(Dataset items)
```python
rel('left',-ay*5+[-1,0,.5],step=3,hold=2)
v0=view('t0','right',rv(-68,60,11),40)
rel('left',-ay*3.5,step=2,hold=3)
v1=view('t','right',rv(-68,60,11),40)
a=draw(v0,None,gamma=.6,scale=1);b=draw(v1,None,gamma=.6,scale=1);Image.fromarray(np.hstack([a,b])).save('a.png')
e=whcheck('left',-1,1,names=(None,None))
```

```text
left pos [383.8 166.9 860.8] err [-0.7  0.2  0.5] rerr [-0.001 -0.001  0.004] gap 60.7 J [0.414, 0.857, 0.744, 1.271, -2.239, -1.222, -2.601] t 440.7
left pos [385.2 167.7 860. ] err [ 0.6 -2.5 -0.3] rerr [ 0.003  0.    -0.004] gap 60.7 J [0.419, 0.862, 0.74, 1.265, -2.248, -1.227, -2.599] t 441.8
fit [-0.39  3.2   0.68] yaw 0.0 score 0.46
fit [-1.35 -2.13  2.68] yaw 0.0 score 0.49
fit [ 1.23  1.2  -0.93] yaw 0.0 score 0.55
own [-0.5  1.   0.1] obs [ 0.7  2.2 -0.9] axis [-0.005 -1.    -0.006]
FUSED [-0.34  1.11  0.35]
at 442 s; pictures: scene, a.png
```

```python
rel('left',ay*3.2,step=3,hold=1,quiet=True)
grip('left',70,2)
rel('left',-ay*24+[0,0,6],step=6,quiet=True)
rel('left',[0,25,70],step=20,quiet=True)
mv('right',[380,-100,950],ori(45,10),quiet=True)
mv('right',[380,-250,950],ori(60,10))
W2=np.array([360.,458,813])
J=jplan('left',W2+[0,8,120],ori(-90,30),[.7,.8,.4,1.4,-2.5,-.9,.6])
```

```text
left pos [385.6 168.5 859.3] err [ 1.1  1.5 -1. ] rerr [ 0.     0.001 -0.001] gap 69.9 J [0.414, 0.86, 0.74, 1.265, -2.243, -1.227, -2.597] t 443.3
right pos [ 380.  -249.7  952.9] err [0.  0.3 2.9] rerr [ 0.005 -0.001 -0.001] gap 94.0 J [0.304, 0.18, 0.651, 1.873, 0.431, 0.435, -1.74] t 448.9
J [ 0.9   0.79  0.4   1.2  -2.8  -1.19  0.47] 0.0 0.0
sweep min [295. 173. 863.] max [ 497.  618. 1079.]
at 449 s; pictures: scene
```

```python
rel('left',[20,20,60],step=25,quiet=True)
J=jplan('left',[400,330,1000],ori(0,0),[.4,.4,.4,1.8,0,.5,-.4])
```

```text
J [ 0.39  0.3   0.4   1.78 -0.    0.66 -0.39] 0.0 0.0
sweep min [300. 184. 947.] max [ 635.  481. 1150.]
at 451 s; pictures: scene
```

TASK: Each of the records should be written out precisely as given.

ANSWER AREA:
```python
rel('left',-ay*5+[-1,0,.5],step=3,hold=2)
v0=view('t0','right',rv(-68,60,11),40)
rel('left',-ay*3.5,step=2,hold=3)
v1=view('t','right',rv(-68,60,11),40)
a=draw(v0,None,gamma=.6,scale=1);b=draw(v1,None,gamma=.6,scale=1);Image.fromarray(np.hstack([a,b])).save('a.png')
e=whcheck('left',-1,1,names=(None,None))
```

```text
left pos [383.8 166.9 860.8] err [-0.7  0.2  0.5] rerr [-0.001 -0.001  0.004] gap 60.7 J [0.414, 0.857, 0.744, 1.271, -2.239, -1.222, -2.601] t 440.7
left pos [385.2 167.7 860. ] err [ 0.6 -2.5 -0.3] rerr [ 0.003  0.    -0.004] gap 60.7 J [0.419, 0.862, 0.74, 1.265, -2.248, -1.227, -2.599] t 441.8
fit [-0.39  3.2   0.68] yaw 0.0 score 0.46
fit [-1.35 -2.13  2.68] yaw 0.0 score 0.49
fit [ 1.23  1.2  -0.93] yaw 0.0 score 0.55
own [-0.5  1.   0.1] obs [ 0.7  2.2 -0.9] axis [-0.005 -1.    -0.006]
FUSED [-0.34  1.11  0.35]
at 442 s; pictures: scene, a.png
```

```python
rel('left',ay*3.2,step=3,hold=1,quiet=True)
grip('left',70,2)
rel('left',-ay*24+[0,0,6],step=6,quiet=True)
rel('left',[0,25,70],step=20,quiet=True)
mv('right',[380,-100,950],ori(45,10),quiet=True)
mv('right',[380,-250,950],ori(60,10))
W2=np.array([360.,458,813])
J=jplan('left',W2+[0,8,120],ori(-90,30),[.7,.8,.4,1.4,-2.5,-.9,.6])
```

```text
left pos [385.6 168.5 859.3] err [ 1.1  1.5 -1. ] rerr [ 0.     0.001 -0.001] gap 69.9 J [0.414, 0.86, 0.74, 1.265, -2.243, -1.227, -2.597] t 443.3
right pos [ 380.  -249.7  952.9] err [0.  0.3 2.9] rerr [ 0.005 -0.001 -0.001] gap 94.0 J [0.304, 0.18, 0.651, 1.873, 0.431, 0.435, -1.74] t 448.9
J [ 0.9   0.79  0.4   1.2  -2.8  -1.19  0.47] 0.0 0.0
sweep min [295. 173. 863.] max [ 497.  618. 1079.]
at 449 s; pictures: scene
```

```python
rel('left',[20,20,60],step=25,quiet=True)
J=jplan('left',[400,330,1000],ori(0,0),[.4,.4,.4,1.8,0,.5,-.4])
```

```text
J [ 0.39  0.3   0.4   1.78 -0.    0.66 -0.39] 0.0 0.0
sweep min [300. 184. 947.] max [ 635.  481. 1150.]
at 451 s; pictures: scene
```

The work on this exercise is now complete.